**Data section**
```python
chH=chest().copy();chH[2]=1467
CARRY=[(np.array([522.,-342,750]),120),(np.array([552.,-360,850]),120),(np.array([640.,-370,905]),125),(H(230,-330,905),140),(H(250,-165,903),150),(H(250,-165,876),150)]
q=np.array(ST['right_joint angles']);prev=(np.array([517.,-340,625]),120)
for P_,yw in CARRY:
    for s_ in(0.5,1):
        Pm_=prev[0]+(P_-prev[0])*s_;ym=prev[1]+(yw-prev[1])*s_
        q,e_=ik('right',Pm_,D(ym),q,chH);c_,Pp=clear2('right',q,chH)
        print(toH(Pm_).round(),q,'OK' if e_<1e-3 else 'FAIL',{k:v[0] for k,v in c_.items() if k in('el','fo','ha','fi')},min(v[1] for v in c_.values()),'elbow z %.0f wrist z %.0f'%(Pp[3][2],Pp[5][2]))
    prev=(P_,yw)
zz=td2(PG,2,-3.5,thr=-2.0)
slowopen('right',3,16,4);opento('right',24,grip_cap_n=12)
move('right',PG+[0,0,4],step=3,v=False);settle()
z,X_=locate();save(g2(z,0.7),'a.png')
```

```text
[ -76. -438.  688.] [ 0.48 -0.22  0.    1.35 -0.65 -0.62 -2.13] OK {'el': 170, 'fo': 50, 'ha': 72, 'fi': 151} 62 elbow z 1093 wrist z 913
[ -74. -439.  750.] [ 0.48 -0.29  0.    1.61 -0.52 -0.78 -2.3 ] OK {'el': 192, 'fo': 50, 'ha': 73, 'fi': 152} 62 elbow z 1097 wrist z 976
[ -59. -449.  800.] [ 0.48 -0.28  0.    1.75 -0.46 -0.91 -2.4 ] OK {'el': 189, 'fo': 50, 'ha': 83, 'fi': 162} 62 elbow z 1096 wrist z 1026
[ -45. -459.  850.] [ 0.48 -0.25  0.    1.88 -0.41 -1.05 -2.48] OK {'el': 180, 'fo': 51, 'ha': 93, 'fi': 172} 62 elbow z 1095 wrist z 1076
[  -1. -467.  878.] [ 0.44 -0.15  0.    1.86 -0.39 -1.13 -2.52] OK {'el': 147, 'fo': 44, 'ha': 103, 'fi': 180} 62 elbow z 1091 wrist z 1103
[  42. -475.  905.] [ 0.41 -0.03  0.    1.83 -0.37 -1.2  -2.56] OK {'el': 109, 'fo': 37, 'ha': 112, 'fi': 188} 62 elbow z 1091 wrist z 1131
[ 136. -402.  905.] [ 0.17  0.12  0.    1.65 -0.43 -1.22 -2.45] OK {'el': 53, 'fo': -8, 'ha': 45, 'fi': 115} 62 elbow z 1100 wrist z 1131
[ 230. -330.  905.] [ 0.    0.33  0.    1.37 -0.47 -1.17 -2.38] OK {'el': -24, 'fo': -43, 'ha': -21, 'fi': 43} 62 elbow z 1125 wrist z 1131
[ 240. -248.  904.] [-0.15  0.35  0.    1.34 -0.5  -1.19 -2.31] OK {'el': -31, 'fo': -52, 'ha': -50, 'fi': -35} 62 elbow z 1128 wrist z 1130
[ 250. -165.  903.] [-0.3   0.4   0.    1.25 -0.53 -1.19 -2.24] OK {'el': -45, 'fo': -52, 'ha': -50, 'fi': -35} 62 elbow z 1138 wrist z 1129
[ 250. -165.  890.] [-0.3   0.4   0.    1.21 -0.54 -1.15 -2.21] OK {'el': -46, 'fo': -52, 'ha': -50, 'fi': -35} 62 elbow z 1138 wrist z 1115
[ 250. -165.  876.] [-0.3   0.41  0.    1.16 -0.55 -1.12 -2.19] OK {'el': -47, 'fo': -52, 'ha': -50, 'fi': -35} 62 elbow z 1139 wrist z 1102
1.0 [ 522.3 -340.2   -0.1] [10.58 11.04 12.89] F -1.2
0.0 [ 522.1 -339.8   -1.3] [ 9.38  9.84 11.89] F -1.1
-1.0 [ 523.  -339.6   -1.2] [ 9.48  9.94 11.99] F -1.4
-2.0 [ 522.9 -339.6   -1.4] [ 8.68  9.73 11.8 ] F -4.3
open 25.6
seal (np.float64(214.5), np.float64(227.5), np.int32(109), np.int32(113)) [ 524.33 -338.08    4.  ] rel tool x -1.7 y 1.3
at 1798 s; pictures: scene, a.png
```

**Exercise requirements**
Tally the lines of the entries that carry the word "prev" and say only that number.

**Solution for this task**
3